Но зато перемена, свершившаяся в сердце Праксина, была не из преходящих: равнодушие его ко всему земному возрастало по мере того, как он всё яснее и яснее ощущал близость смерти. За самоотвержение его, за то, что он «клал жизнь за други свои», Господь даровал ему величайшее утешение, доступное человеку на земле, — сознание исполненного долга и предчувствие небесной за это награды. Ко всему, что вокруг него происходило, он относился с таким чувством, точно он на всё это взирает с недосягаемой для земных существ небесной высоты не только без злобы и без досады, но даже и без желания способствовать, хотя бы словом, исправлению свирепствовавшего зла. Господь попускает. Он же, всеблагий и долготерпеливый, положит всему этому предел, когда найдёт это нужным и какими захочет средствами, через ему угодных людей, а его дело сделано, и только б скорее наступил для него конец. В том, что исход будет смертельный, он так мало сомневался, что ни одной минуты не в силах был остановить мысли не только на спасении, но даже на заточении или ссылке в сибирские тундры, туда, куда отправилось, чтоб никогда больше оттуда не возвращаться, такое великое множество близких ему и по крови и по сердцу людей. Ведь уже скоро сорок лет, как преследование за православную веру и за русский дух неуклонно подтачивает в корне русские устои, беспощадно истребляя всех защитников этих устоев.

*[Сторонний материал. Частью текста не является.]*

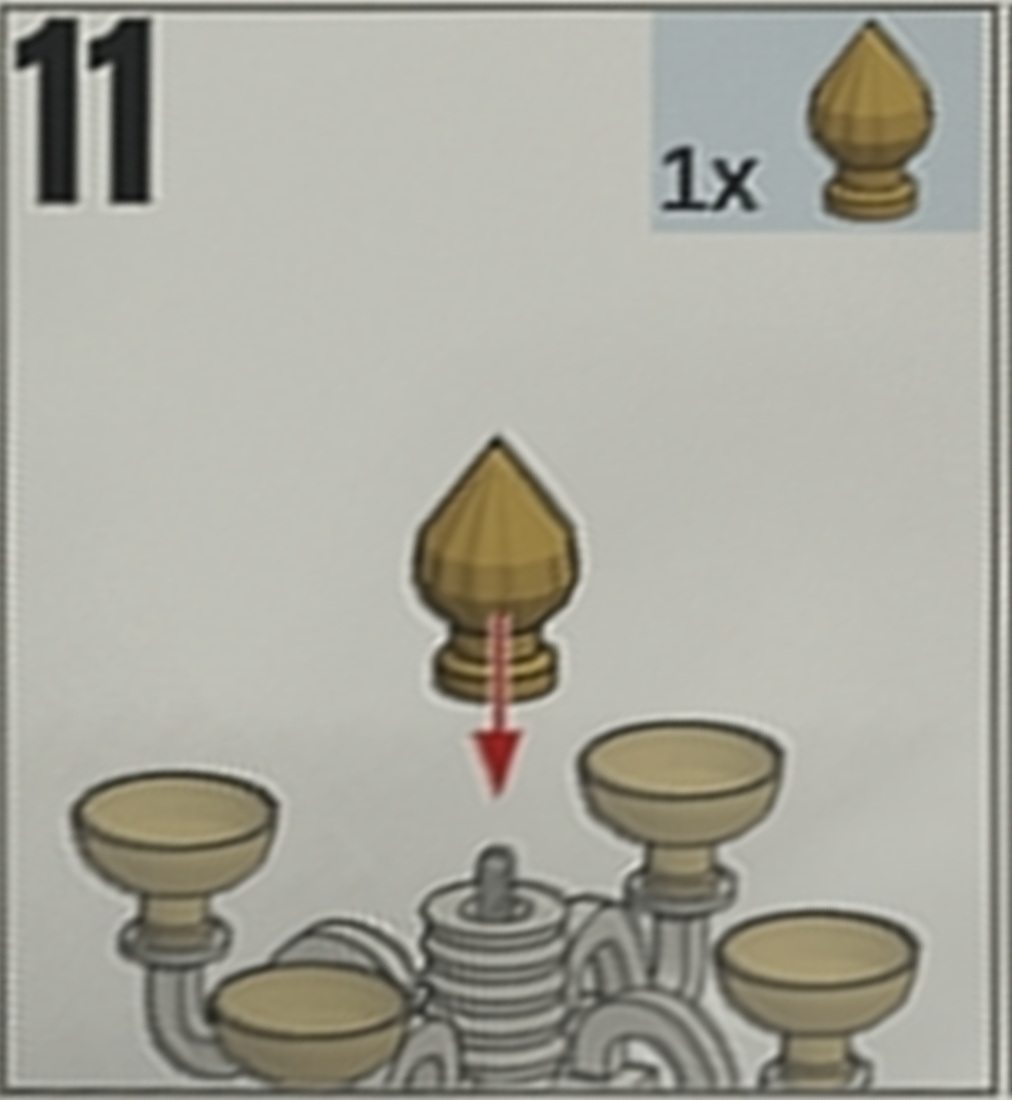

Проводив царя в толпе прислужников до коляски, запряжённой шестернёй разукрашенных перьями коней, Праксин вернулся к себе в горенку рядом с гардеробной и нашёл в ней сыщиков, производивших у него обыск. Тут же ждали и стражники, которые должны были отвести его в ту самую темницу, где уже восьмой день томился Докукин, в сообщничестве с которым Праксин был оговорён.
VIII
Очень тайно производилось в Преображенском приказе дознание по докукинскому делу. Все меры были приняты, чтобы толки о нём по городу не распространялись. От царя оно совсем было скрыто, и его так ловко уверили, что Праксин по экстренному семейному делу отправился в отпуск, в деревню свою, что мало-помалу он совсем стал забывать про существование своего любимого камер-лакея. Иначе и не могло быть при рассеянной жизни, которую его заставляли вести. Что же касается человека, позволившего себе так дерзко нарушить порядок коронационного торжества, бросив к его ногам челобитную, эпизод этот давно уж бесследно изгладился из памяти царственного юноши.
Лизавета Касимовна скрывала своё горе и тревогу так искусно, что только по её худобе да по землистому цвету лица цесаревна догадалась наконец, что её постигла какая-нибудь большая беда.
— Ты не приметила, как изменилась Праксина? — спросила она однажды у Мавры Егоровны.
— Как не замечать! Надо ещё удивляться, как у неё хватает сил служить вашему высочеству при душевной муке, которою она терзается, — отвечала Шувалова.
— Что с нею случилось?
— Муж её замешан в докукинском деле.